Le premier ministre est tenu d’arbitrer entre les demandes de ses différents ministres lorsque les logiques sont contradictoires. Puisque l’écologie est un objectif qui transcende tous les autres, il est normal que le Premier ministre joue aussi le rôle de ministre de l’écologie et mette enfin l’environnement au cœur du projet gouvernemental.

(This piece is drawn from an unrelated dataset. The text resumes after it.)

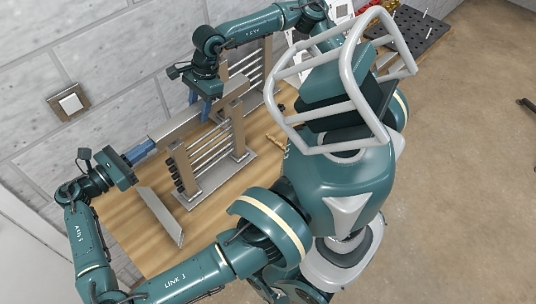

Depuis la création du premier ministre de l’Environnement en 1971 – qualifiée à l’époque de « ministère de l’impossible » par son premier titulaire Robert Poujade -, l’écologie a toujours été le parent pauvre de l’action publique. Ce qui pouvait être la force de ce ministère, à savoir sa transversalité, est devenu sa plus grande faiblesse. Un sujet est rarement de sa compétence exclusive ; il est souvent du ressort de l’Economie, des Finances, de l’industrie, de l’Agriculture, de la Santé, de la Recherche, des Affaires étrangères, etc. Or le ministre de l’écologie est encore aujourd’hui dans un rapport de force le plus souvent inégal avec ces ministères plus puissants. Nicolas Hulot proposait en 2006 dans « Le pacte écologique » le moyen d’éliminer cette infériorisation systématique. Il écartait la voie, séduisante en apparence, d’un grand ministère de l’écologie qui regrouperait l’environnement, l’aménagement du territoire, l’équipement et les transports. Cette solution risquait de diluer encore davantage l’impératif écologique dans un conglomérat d’intérêts contradictoires. Il avait choisi de créer un nouveau poste au plus haut niveau de l’action gouvernementale, celui de vice-Premier ministre responsable de l’impératif écologique dans l’ensemble des politiques de l’Etat. Autrement dit il superviserait la feuille de route de tout ministère dont l’action relève de l’impératif écologique. L’écologie ayant pour objet, par nature, de préparer l’avenir et d’anticiper les défis, l’ensemble des instruments de prospective de l’Etat serait rattaché à ce vice-Premier ministre : le Centre d’analyse stratégique (ex-commissariat général au Plan), la DIACT (Délégation interministérielle à l’aménagement et à la compétitivité des territoires), la MIES (Mission interministérielle de l’effet de serre). Ces trois entités pourraient d’ailleurs être rassemblées au lieu de fonctionner en parallèle.
Nicolas Sarkozy avait signé le Pacte écologique de Nicolas Hulot, mais une fois élu président, il n’a pas crée la fonction de vice-Premier ministre. Il n’a envisagé que la conception élargie du ministère de l’environnement. Alain Juppé est devenu en 2007 Ministre d’État, ministre de l’Écologie, du Développement et de l’Aménagement durables (MEDAD) et numéro 2 du gouvernement. On ajoutera pour son successeur Jean-Louis Borloo l’énergie, puis la mer, les technologies vertes et les négociations sur le climat. Avec le président François Hollande en 2012, le ministre va rétrograder dans la hiérarchie gouvernementale. Plutôt que ces ministères à périmètre variable, plutôt qu’un vice-Premier ministre, nous proposons que ce soit le Premier ministre lui-même qui soit en charge de l’écologie. L’écologie affecte en effet la quasi-totalité de nos modes d’existence, nos emplois, notre alimentation, notre consommation, nos déplacements, nos logements, nos routes, nos loisirs… Qui peut imaginer que le défi écologique pourra se relever à la marge ? Qui mieux qu’un Premier ministre peut prendre en charge cette application collective d’un projet d’envergure ? Les différents ministres seront ses secondants dans cette tâche, chaque ministère traditionnel ayant une optique écologique explicite dans son périmètre d’action.
Extraits du livre de Michel Sourrouille, « L’écologie à l’épreuve du pouvoir » (Sang de la Terre, juillet 2016)
… pour mieux réfléchir à la nomination de Nicolas Hulot au poste de ministre de la transition écologique et solidaire
En effet, et c’est le moins qu’on puisse dire… la nomination de Nicolas Hulot à ce poste suscite dans de nombreux milieux (même à la Bourse) mais surtout chez tous les écolos … des interrogations, des réflexions et des réactions. C’est ainsi qu’ hier je me suis allé à un long (trop long) commentaire. Il serait donc contre-productif d’en rajouter.